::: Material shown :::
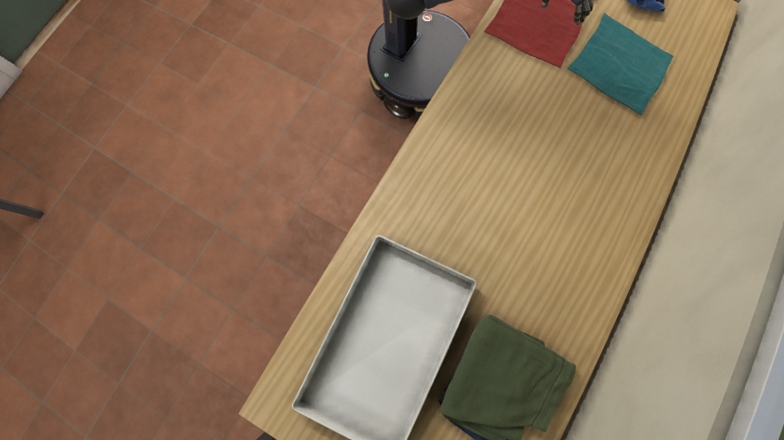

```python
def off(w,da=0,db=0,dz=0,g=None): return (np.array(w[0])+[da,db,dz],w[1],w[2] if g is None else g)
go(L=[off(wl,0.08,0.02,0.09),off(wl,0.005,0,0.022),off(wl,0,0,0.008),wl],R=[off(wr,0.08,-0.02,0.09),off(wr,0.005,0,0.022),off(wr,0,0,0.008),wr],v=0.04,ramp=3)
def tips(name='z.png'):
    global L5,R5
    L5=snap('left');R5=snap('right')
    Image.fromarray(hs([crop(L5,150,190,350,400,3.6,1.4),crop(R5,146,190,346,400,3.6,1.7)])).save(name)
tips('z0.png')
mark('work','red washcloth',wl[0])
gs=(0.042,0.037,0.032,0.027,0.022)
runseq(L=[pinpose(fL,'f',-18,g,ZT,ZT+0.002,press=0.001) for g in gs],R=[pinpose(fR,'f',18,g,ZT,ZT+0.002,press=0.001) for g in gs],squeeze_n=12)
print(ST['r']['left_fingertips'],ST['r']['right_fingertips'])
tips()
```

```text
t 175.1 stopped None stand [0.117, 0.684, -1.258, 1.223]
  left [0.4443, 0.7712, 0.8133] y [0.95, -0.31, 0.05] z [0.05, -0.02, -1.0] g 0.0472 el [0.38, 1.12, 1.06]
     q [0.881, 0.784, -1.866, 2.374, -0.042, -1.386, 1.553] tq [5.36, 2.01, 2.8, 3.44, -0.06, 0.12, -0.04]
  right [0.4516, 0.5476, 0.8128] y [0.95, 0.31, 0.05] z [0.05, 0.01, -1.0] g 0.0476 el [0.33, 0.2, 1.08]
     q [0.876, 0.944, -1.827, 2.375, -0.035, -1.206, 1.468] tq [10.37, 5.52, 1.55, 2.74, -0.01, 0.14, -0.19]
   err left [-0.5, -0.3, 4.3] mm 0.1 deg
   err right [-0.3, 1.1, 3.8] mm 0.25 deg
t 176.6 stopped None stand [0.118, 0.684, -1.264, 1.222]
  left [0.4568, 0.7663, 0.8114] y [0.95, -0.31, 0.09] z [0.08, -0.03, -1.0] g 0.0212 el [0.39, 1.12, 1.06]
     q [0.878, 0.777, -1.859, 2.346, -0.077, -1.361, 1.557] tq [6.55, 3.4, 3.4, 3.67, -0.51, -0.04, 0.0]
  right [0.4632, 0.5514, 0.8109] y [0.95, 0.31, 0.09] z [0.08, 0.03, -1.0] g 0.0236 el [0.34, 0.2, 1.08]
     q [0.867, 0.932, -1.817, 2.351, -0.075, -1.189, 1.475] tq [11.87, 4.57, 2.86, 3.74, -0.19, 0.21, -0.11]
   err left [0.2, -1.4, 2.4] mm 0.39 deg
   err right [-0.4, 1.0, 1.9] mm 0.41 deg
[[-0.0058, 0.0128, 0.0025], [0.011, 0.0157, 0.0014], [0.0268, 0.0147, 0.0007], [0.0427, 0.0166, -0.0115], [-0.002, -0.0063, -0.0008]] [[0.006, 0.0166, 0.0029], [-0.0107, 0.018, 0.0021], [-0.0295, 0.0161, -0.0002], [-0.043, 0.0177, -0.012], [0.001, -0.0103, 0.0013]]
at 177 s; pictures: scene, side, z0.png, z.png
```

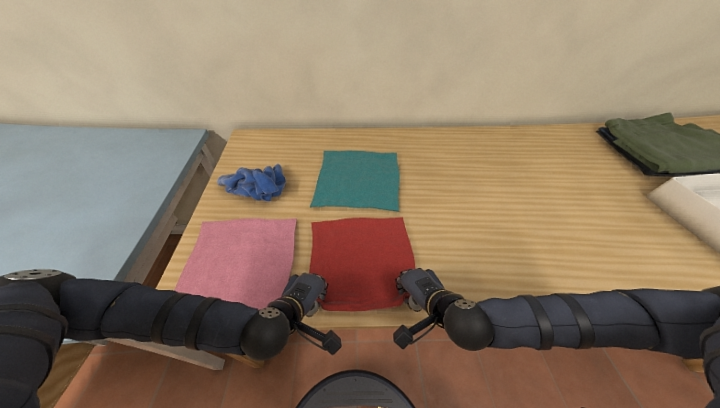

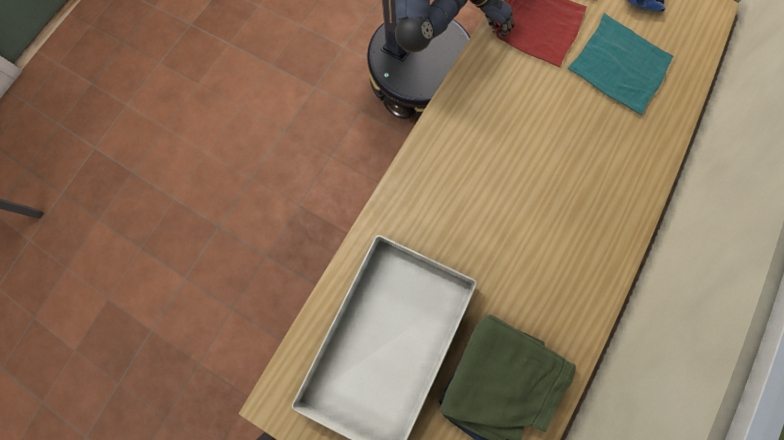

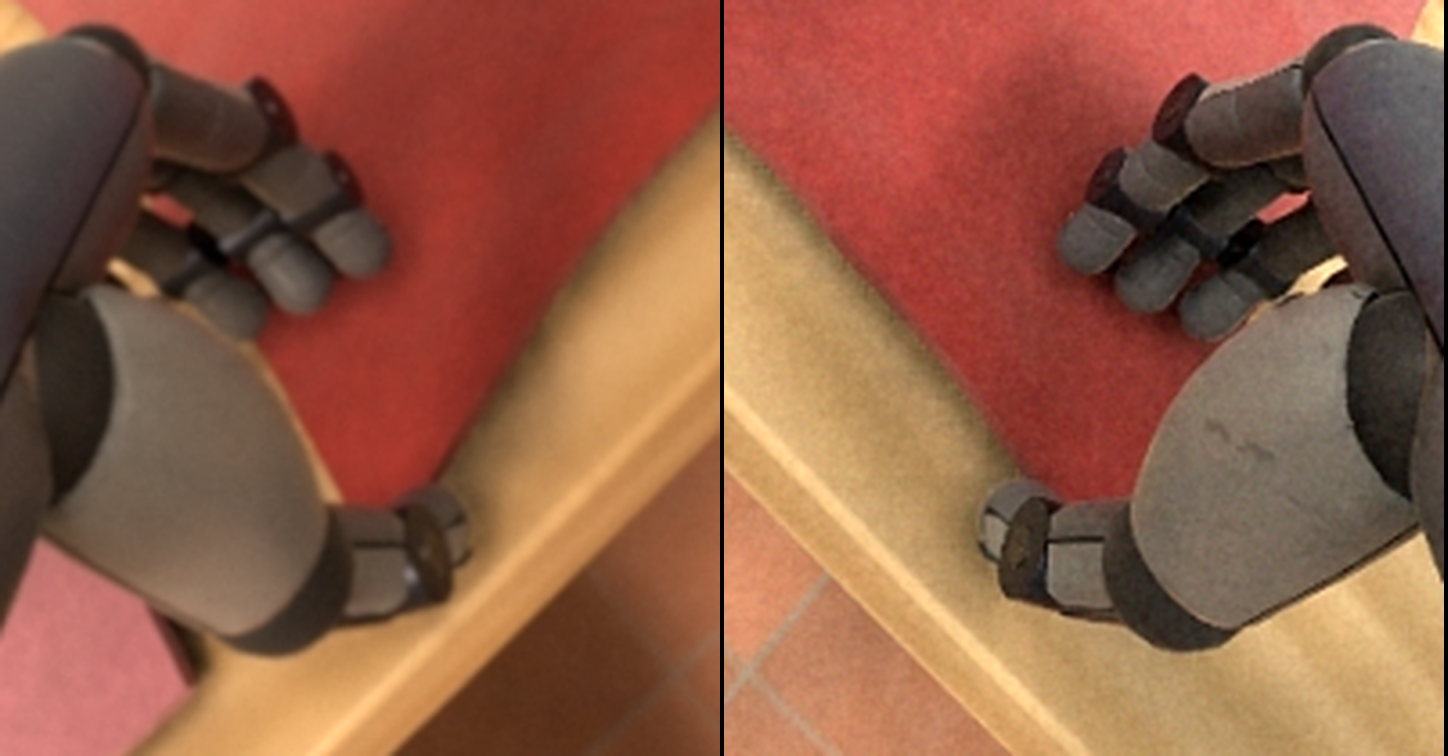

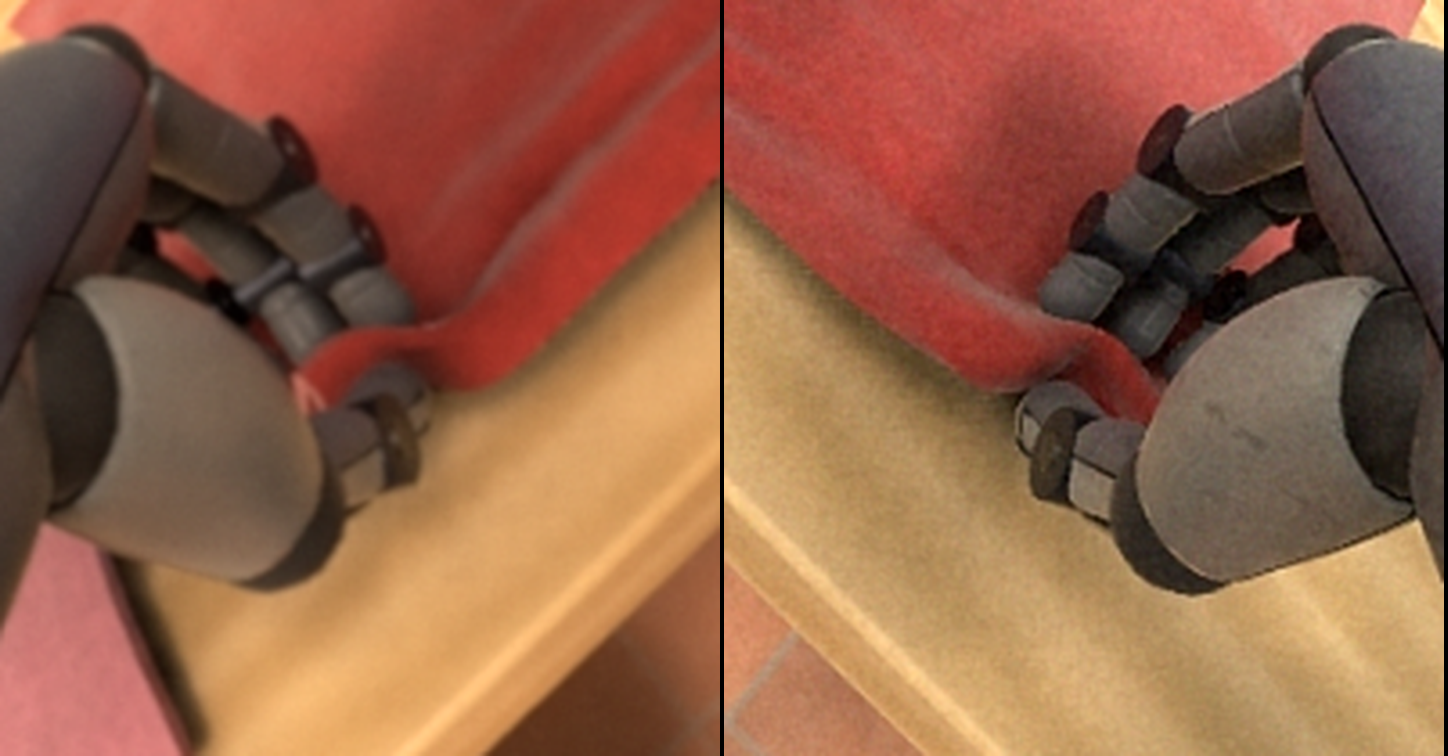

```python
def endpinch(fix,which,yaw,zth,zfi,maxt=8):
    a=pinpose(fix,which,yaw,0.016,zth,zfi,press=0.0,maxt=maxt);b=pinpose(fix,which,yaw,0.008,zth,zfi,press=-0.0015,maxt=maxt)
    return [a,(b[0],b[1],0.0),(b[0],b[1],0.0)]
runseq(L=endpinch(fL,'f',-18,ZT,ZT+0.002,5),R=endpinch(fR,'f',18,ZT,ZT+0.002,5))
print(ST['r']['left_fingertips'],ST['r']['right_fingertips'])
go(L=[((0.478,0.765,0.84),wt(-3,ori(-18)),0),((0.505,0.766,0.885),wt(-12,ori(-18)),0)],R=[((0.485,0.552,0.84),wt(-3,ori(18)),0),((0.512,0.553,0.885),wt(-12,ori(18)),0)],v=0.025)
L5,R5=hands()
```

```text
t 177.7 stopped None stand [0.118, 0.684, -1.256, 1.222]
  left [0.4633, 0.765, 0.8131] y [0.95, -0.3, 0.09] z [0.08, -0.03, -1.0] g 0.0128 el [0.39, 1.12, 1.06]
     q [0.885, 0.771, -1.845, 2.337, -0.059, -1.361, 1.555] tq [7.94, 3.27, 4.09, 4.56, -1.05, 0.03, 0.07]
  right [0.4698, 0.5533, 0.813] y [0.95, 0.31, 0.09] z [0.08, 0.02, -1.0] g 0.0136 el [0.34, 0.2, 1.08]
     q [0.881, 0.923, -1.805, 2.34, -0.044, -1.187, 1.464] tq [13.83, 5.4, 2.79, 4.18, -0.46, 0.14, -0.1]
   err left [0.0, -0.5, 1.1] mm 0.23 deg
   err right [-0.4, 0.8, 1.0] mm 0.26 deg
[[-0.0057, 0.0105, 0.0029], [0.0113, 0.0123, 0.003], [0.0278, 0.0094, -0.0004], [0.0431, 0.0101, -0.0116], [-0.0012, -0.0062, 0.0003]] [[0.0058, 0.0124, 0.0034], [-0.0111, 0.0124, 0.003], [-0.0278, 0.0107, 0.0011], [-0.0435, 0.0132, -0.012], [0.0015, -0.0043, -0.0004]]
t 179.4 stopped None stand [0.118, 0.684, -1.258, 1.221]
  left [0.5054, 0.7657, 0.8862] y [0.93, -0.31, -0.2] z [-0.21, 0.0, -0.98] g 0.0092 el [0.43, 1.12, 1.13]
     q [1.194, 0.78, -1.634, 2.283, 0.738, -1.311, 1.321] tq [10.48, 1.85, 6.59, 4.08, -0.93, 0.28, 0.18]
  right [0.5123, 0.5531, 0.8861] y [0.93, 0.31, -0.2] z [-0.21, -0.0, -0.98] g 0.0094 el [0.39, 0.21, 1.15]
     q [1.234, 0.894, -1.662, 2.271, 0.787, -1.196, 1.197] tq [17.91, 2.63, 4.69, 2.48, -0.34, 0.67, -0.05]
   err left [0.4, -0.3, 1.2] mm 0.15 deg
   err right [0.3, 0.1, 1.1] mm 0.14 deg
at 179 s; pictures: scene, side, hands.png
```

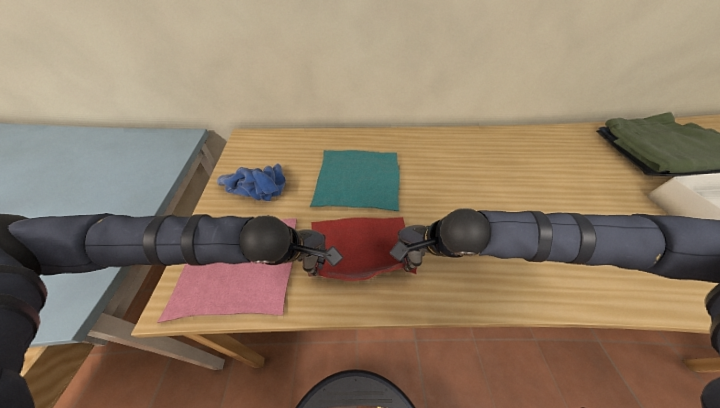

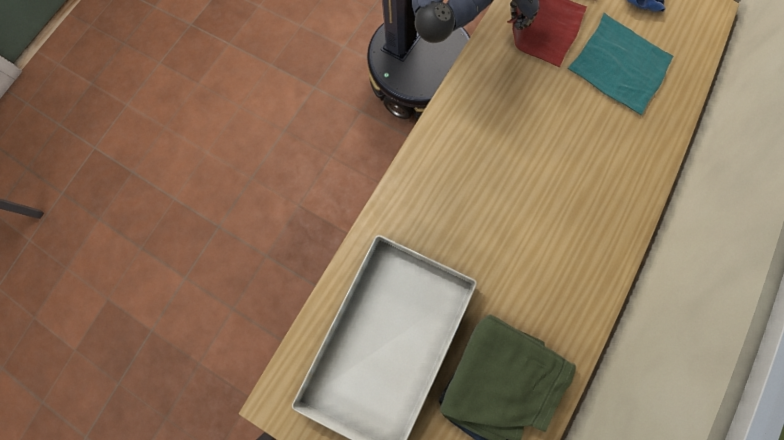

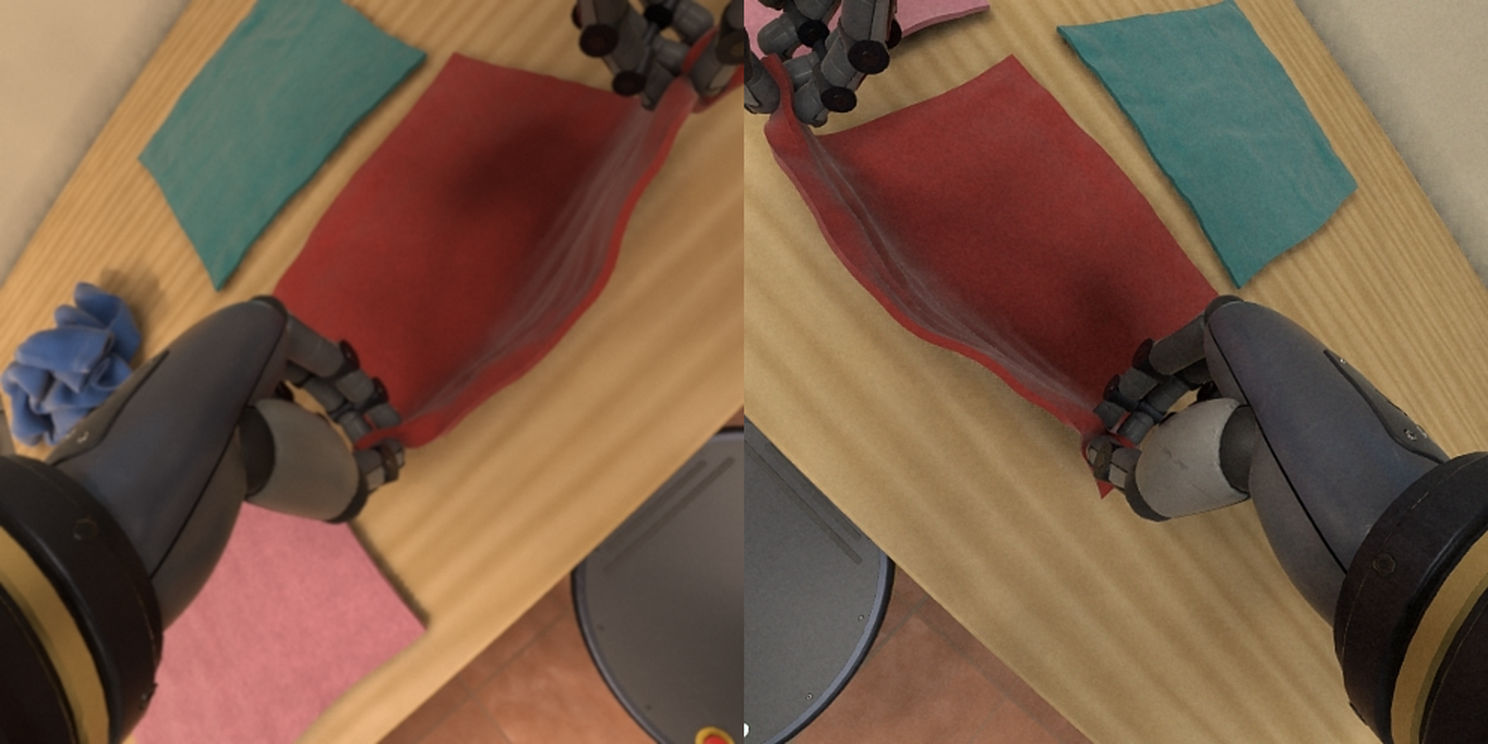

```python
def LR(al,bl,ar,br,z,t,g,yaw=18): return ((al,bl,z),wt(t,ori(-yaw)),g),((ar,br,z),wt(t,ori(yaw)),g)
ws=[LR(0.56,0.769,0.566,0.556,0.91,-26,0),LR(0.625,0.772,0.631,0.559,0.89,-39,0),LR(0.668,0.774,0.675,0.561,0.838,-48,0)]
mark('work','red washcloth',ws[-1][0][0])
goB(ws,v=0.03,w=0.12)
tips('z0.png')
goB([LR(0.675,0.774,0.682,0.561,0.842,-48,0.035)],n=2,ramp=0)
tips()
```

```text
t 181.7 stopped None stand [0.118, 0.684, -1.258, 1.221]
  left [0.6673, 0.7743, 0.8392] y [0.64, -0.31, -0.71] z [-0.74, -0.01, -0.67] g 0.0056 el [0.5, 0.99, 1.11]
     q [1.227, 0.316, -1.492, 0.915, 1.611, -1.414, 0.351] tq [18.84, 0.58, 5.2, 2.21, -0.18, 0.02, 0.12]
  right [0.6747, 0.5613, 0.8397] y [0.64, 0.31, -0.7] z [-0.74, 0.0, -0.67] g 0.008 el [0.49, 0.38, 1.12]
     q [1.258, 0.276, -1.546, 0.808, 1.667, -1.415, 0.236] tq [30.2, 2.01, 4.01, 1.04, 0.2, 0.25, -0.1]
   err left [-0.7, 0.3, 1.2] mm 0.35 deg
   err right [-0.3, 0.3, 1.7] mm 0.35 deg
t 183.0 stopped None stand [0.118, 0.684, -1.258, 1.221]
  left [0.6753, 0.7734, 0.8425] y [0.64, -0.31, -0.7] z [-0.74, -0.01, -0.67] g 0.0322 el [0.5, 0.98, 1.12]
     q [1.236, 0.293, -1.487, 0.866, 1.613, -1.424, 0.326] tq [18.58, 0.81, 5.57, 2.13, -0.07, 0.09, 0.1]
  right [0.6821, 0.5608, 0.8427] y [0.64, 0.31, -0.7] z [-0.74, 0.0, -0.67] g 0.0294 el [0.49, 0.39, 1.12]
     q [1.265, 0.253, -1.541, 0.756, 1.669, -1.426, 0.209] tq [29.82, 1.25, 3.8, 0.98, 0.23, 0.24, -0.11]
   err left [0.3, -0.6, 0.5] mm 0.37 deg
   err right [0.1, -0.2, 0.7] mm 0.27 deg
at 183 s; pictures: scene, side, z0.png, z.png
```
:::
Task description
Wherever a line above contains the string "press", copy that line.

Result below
runseq(L=[pinpose(fL,'f',-18,g,ZT,ZT+0.002,press=0.001) for g in gs],R=[pinpose(fR,'f',18,g,ZT,ZT+0.002,press=0.001) for g in gs],squeeze_n=12)
    a=pinpose(fix,which,yaw,0.016,zth,zfi,press=0.0,maxt=maxt);b=pinpose(fix,which,yaw,0.008,zth,zfi,press=-0.0015,maxt=maxt)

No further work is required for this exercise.